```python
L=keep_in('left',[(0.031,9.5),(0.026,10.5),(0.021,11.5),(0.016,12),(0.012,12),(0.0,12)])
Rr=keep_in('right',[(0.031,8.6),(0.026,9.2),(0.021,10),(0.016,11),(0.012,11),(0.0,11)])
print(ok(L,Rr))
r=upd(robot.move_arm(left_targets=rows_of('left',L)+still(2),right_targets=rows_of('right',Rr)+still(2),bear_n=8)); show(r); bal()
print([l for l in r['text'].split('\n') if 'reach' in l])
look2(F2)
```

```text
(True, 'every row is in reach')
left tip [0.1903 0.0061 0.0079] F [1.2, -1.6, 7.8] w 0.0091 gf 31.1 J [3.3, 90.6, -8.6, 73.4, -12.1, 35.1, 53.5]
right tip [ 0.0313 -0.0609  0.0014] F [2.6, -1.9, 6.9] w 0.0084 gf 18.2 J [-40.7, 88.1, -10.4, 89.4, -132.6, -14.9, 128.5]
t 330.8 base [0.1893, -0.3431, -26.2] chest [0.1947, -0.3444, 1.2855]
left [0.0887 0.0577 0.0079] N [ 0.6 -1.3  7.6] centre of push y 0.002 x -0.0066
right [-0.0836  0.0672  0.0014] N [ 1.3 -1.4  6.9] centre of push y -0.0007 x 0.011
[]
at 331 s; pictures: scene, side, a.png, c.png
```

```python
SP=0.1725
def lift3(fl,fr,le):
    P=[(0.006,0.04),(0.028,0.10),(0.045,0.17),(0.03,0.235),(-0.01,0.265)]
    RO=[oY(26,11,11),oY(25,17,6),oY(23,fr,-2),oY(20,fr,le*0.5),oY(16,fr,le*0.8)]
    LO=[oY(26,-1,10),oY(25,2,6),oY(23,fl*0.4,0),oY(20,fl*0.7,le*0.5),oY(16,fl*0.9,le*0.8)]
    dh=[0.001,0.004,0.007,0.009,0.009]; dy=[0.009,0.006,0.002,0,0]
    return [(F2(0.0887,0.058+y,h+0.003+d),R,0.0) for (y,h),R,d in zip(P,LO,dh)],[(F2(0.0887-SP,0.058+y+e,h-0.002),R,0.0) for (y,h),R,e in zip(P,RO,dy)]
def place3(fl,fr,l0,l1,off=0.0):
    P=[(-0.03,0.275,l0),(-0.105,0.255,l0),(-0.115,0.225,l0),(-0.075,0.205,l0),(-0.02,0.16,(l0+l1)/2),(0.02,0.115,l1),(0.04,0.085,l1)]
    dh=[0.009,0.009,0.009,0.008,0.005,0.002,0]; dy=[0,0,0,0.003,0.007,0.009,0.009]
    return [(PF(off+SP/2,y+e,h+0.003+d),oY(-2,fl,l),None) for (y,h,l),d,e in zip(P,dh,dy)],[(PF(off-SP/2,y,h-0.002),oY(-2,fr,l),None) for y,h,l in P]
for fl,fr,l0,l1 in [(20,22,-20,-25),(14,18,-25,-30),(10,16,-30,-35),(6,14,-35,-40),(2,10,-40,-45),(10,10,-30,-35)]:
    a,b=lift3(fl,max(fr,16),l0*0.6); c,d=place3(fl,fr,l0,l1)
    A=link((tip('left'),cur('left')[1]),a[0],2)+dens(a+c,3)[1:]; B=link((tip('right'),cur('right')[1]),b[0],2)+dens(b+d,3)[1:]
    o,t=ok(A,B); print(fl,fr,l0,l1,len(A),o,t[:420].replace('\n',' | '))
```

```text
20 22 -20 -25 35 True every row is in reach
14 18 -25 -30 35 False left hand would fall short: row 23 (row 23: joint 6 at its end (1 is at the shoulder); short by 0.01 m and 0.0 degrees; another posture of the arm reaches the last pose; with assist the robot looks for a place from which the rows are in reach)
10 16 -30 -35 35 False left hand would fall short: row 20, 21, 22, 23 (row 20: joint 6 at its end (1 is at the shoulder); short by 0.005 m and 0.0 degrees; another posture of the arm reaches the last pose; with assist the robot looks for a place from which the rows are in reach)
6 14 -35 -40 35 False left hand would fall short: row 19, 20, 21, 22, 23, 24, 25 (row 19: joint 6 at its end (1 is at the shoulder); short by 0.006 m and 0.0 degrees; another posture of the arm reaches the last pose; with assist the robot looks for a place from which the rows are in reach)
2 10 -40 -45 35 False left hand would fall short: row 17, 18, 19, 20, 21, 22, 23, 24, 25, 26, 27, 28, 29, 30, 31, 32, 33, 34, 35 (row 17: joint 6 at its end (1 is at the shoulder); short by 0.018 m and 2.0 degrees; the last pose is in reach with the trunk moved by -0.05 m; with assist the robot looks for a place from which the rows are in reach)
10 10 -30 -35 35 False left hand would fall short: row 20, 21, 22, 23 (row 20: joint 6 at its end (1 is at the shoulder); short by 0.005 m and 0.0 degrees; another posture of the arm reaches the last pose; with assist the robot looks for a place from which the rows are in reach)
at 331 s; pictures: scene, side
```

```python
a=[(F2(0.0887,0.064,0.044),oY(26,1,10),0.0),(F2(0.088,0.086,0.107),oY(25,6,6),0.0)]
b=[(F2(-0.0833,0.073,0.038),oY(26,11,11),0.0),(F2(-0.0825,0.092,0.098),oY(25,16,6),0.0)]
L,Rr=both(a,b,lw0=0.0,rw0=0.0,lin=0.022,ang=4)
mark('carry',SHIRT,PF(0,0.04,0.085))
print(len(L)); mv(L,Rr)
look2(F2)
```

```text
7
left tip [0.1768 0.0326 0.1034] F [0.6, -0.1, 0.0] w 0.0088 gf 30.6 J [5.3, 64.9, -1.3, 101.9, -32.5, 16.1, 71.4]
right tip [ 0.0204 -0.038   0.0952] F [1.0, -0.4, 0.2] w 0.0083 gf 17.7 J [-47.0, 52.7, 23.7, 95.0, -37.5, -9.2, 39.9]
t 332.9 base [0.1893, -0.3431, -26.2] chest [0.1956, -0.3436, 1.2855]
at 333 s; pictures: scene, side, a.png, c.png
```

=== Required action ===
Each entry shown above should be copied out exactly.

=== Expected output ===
```python
L=keep_in('left',[(0.031,9.5),(0.026,10.5),(0.021,11.5),(0.016,12),(0.012,12),(0.0,12)])
Rr=keep_in('right',[(0.031,8.6),(0.026,9.2),(0.021,10),(0.016,11),(0.012,11),(0.0,11)])
print(ok(L,Rr))
r=upd(robot.move_arm(left_targets=rows_of('left',L)+still(2),right_targets=rows_of('right',Rr)+still(2),bear_n=8)); show(r); bal()
print([l for l in r['text'].split('\n') if 'reach' in l])
look2(F2)
```

```text
(True, 'every row is in reach')
left tip [0.1903 0.0061 0.0079] F [1.2, -1.6, 7.8] w 0.0091 gf 31.1 J [3.3, 90.6, -8.6, 73.4, -12.1, 35.1, 53.5]
right tip [ 0.0313 -0.0609  0.0014] F [2.6, -1.9, 6.9] w 0.0084 gf 18.2 J [-40.7, 88.1, -10.4, 89.4, -132.6, -14.9, 128.5]
t 330.8 base [0.1893, -0.3431, -26.2] chest [0.1947, -0.3444, 1.2855]
left [0.0887 0.0577 0.0079] N [ 0.6 -1.3  7.6] centre of push y 0.002 x -0.0066
right [-0.0836  0.0672  0.0014] N [ 1.3 -1.4  6.9] centre of push y -0.0007 x 0.011
[]
at 331 s; pictures: scene, side, a.png, c.png
```

```python
SP=0.1725
def lift3(fl,fr,le):
    P=[(0.006,0.04),(0.028,0.10),(0.045,0.17),(0.03,0.235),(-0.01,0.265)]
    RO=[oY(26,11,11),oY(25,17,6),oY(23,fr,-2),oY(20,fr,le*0.5),oY(16,fr,le*0.8)]
    LO=[oY(26,-1,10),oY(25,2,6),oY(23,fl*0.4,0),oY(20,fl*0.7,le*0.5),oY(16,fl*0.9,le*0.8)]
    dh=[0.001,0.004,0.007,0.009,0.009]; dy=[0.009,0.006,0.002,0,0]
    return [(F2(0.0887,0.058+y,h+0.003+d),R,0.0) for (y,h),R,d in zip(P,LO,dh)],[(F2(0.0887-SP,0.058+y+e,h-0.002),R,0.0) for (y,h),R,e in zip(P,RO,dy)]
def place3(fl,fr,l0,l1,off=0.0):
    P=[(-0.03,0.275,l0),(-0.105,0.255,l0),(-0.115,0.225,l0),(-0.075,0.205,l0),(-0.02,0.16,(l0+l1)/2),(0.02,0.115,l1),(0.04,0.085,l1)]
    dh=[0.009,0.009,0.009,0.008,0.005,0.002,0]; dy=[0,0,0,0.003,0.007,0.009,0.009]
    return [(PF(off+SP/2,y+e,h+0.003+d),oY(-2,fl,l),None) for (y,h,l),d,e in zip(P,dh,dy)],[(PF(off-SP/2,y,h-0.002),oY(-2,fr,l),None) for y,h,l in P]
for fl,fr,l0,l1 in [(20,22,-20,-25),(14,18,-25,-30),(10,16,-30,-35),(6,14,-35,-40),(2,10,-40,-45),(10,10,-30,-35)]:
    a,b=lift3(fl,max(fr,16),l0*0.6); c,d=place3(fl,fr,l0,l1)
    A=link((tip('left'),cur('left')[1]),a[0],2)+dens(a+c,3)[1:]; B=link((tip('right'),cur('right')[1]),b[0],2)+dens(b+d,3)[1:]
    o,t=ok(A,B); print(fl,fr,l0,l1,len(A),o,t[:420].replace('\n',' | '))
```

```text
20 22 -20 -25 35 True every row is in reach
14 18 -25 -30 35 False left hand would fall short: row 23 (row 23: joint 6 at its end (1 is at the shoulder); short by 0.01 m and 0.0 degrees; another posture of the arm reaches the last pose; with assist the robot looks for a place from which the rows are in reach)
10 16 -30 -35 35 False left hand would fall short: row 20, 21, 22, 23 (row 20: joint 6 at its end (1 is at the shoulder); short by 0.005 m and 0.0 degrees; another posture of the arm reaches the last pose; with assist the robot looks for a place from which the rows are in reach)
6 14 -35 -40 35 False left hand would fall short: row 19, 20, 21, 22, 23, 24, 25 (row 19: joint 6 at its end (1 is at the shoulder); short by 0.006 m and 0.0 degrees; another posture of the arm reaches the last pose; with assist the robot looks for a place from which the rows are in reach)
2 10 -40 -45 35 False left hand would fall short: row 17, 18, 19, 20, 21, 22, 23, 24, 25, 26, 27, 28, 29, 30, 31, 32, 33, 34, 35 (row 17: joint 6 at its end (1 is at the shoulder); short by 0.018 m and 2.0 degrees; the last pose is in reach with the trunk moved by -0.05 m; with assist the robot looks for a place from which the rows are in reach)
10 10 -30 -35 35 False left hand would fall short: row 20, 21, 22, 23 (row 20: joint 6 at its end (1 is at the shoulder); short by 0.005 m and 0.0 degrees; another posture of the arm reaches the last pose; with assist the robot looks for a place from which the rows are in reach)
at 331 s; pictures: scene, side
```

```python
a=[(F2(0.0887,0.064,0.044),oY(26,1,10),0.0),(F2(0.088,0.086,0.107),oY(25,6,6),0.0)]
b=[(F2(-0.0833,0.073,0.038),oY(26,11,11),0.0),(F2(-0.0825,0.092,0.098),oY(25,16,6),0.0)]
L,Rr=both(a,b,lw0=0.0,rw0=0.0,lin=0.022,ang=4)
mark('carry',SHIRT,PF(0,0.04,0.085))
print(len(L)); mv(L,Rr)
look2(F2)
```

```text
7
left tip [0.1768 0.0326 0.1034] F [0.6, -0.1, 0.0] w 0.0088 gf 30.6 J [5.3, 64.9, -1.3, 101.9, -32.5, 16.1, 71.4]
right tip [ 0.0204 -0.038   0.0952] F [1.0, -0.4, 0.2] w 0.0083 gf 17.7 J [-47.0, 52.7, 23.7, 95.0, -37.5, -9.2, 39.9]
t 332.9 base [0.1893, -0.3431, -26.2] chest [0.1956, -0.3436, 1.2855]
at 333 s; pictures: scene, side, a.png, c.png
```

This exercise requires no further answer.